Perspectives : Joséphine Bacon sait que nous savons

Née en 1947 à Pessamit, vivant à Montréal depuis 1968, Joséphine Bacon fut tour à tour traductrice, réalisatrice, productrice et enseignante. Elle est largement reconnue aujourd’hui comme poète héritière et porte-parole de la communauté innue. 

Dans son poème intitulé Je sais que tu sais, extrait du recueil Nous sommes tous des sauvages coécrit avec José Acquelin, publié en 2011 chez Mémoire d’encrier, elle prend la parole pacifiquement pour accuser les colonisateurs d’avoir infligé des sévices irréversibles au peuple innu en plus de l’avoir privé de ses territoires. Elle y témoigne du passé vécu sous le joug des colons pour ensuite lancer un avertissement qui sonne comme une leçon d’humanité et de spiritualité. 

Tu ne me regardes pas 

Tu ne me vois pas 

Tu ne m’entends pas 

Tu ne m’écoutes pas 

Tu ne me parles pas 

Joséphine Bacon écrit au présent comme pour dire d’emblée que l’oppression n’est pas finie et à la première personne, tutoyant directement l’oppresseur, lui permettant ainsi d’être sur un pied d’égalité avec lui. Anaphorisant et négativisant dès le début, elle regrette et constate l’aveuglement, l’ignorance et le désintérêt des colons pour les habitants de ce territoire convoité qu’est le Nutshimit. Par ce procédé double, l’autrice donne plus de crédibilité et de poids à ses propos accusateurs en pointant du doigt ces barbares voraces dépourvus de pitié. Aussi, Joséphine Bacon s’empare du champ de l’esclavage pour attester des privations vécues. 

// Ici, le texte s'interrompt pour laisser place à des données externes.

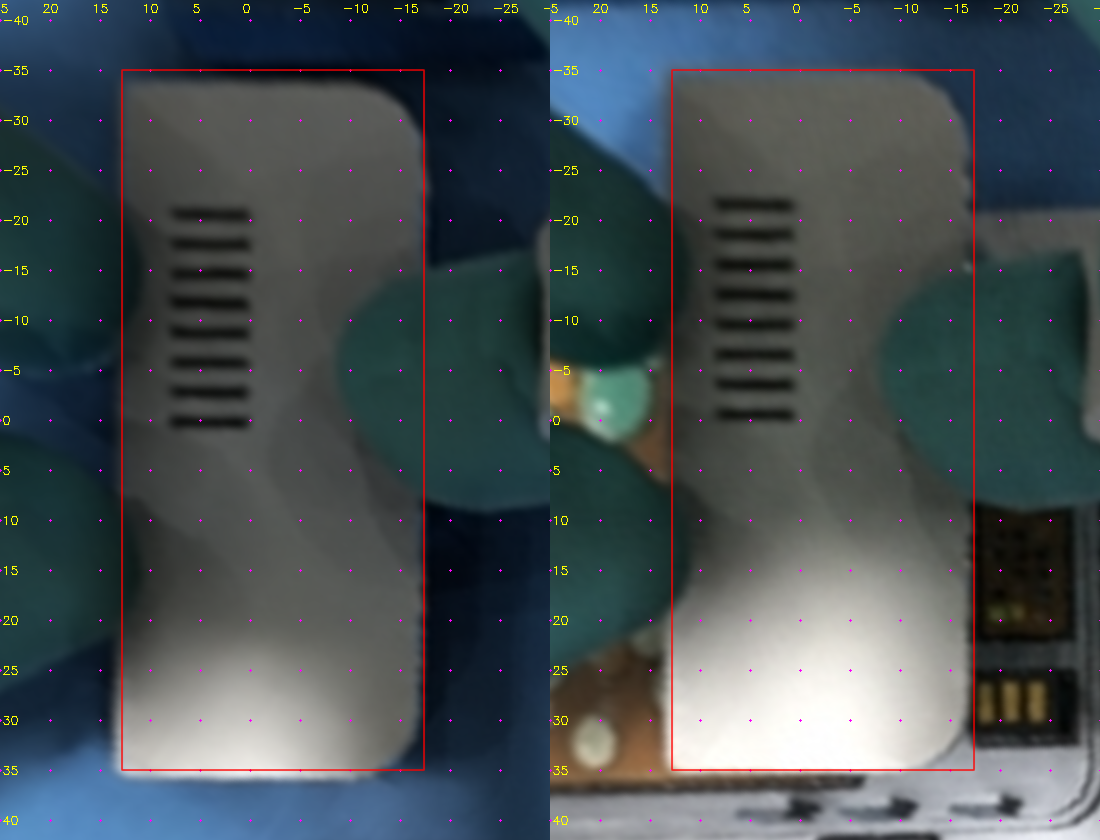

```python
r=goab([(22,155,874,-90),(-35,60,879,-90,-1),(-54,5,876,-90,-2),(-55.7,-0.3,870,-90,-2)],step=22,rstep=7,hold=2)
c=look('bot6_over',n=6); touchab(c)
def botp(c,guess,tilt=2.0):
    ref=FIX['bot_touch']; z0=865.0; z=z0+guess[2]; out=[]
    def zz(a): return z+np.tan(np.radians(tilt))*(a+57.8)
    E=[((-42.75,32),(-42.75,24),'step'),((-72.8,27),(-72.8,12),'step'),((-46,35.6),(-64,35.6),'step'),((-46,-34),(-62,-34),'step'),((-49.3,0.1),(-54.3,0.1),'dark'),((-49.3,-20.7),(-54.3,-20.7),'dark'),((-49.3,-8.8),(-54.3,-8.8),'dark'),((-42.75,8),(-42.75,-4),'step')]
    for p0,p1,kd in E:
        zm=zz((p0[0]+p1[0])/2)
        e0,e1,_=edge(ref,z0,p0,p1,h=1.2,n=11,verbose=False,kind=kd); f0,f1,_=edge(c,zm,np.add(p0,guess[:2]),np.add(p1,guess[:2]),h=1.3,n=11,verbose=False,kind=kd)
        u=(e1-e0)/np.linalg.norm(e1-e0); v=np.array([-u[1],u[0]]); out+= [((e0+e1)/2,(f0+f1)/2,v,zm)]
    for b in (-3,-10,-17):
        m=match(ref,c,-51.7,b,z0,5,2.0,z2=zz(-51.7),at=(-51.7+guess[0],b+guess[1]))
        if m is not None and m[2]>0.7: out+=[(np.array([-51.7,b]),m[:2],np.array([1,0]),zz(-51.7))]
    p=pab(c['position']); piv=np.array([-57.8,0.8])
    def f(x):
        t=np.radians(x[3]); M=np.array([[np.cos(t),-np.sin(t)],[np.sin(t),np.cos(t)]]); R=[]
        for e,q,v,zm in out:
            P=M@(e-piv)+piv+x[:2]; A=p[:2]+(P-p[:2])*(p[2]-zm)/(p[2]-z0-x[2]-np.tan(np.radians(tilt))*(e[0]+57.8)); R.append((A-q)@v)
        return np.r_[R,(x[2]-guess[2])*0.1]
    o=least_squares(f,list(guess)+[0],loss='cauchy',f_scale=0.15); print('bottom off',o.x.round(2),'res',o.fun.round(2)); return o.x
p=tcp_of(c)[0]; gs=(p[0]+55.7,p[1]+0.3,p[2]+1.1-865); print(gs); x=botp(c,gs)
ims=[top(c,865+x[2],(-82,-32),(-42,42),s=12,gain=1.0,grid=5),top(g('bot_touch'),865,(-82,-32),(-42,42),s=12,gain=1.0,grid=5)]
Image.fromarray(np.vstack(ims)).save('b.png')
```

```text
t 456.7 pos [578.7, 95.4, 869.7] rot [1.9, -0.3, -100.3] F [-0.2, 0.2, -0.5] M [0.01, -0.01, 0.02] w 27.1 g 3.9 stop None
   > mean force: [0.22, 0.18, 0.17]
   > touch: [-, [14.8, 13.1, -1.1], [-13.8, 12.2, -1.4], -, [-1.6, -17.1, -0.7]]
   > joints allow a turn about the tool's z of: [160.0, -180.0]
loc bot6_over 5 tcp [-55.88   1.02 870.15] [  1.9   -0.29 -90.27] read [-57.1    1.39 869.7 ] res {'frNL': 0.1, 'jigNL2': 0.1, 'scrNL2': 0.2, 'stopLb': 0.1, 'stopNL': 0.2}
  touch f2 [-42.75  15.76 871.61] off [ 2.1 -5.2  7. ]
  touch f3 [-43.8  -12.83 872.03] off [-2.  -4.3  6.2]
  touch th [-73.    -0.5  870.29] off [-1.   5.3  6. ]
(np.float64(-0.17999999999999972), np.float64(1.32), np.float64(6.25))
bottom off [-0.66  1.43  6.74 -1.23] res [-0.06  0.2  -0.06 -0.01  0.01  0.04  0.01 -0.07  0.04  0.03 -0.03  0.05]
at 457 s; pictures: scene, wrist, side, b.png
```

Tu es ici en conquérant de ma terre 

Tu m’emprisonnes dans ma terre 

Tu me prives de mon identité 

Tu me prives de mon territoire 

Tu m’enchaînes dans des réserves que tu as créées  

Tu veux être maître de mon esprit 

Au centre de son réquisitoire, comme une césure au milieu de son poème, elle va jusqu’à poser la seule question qui compte pour y apporter elle-même la réponse cinglante : 

Qui suis-je ? 

Tu ne me connais pas 

Pour enfoncer le clou de sa dénonciation, la poète n’hésite pas à lister les injures à consonnance francophone proférées contre les siens : 

Tu m’appelles :  

Montagnais 

Cri 

Tête de boule 

Algonquin 

Naskapi 

Abénaquis 

Micmac 

Huron 

Iroquois 

Sublimant subtilement la langue française, l’autrice brosse un portrait au vitriol du colonisateur et assène un coup de poing littéraire au phénomène d’oppression dont est victime la communauté innue et plus largement toutes les communautés autochtones. 

Tu ne sais pas mes légendes 

Tu ne connais pas mes histoires 

Pour Joséphine Bacon, la poésie n’est pas seulement un outil littéraire qui permet de témoigner et de dénoncer les sévices subis par les peuples nomades du Canada. C’est aussi une arme de construction massive et pacifique portée à l’attention de la communauté internationale afin d’espérer un avenir commun enfin libéré de tout type d’oppression et d’asservissement. 

N’attends  pas que je me fâche telle une tornade 

N’attends pas que je me libère de mes chaînes. 

Comme au temps de l’affaire Dreyfus et de la dénonciation de l’antisémitisme par Émile Zola en janvier 1898, l’œuvre poétique de Joséphine Bacon est le J’accuse des autochtones.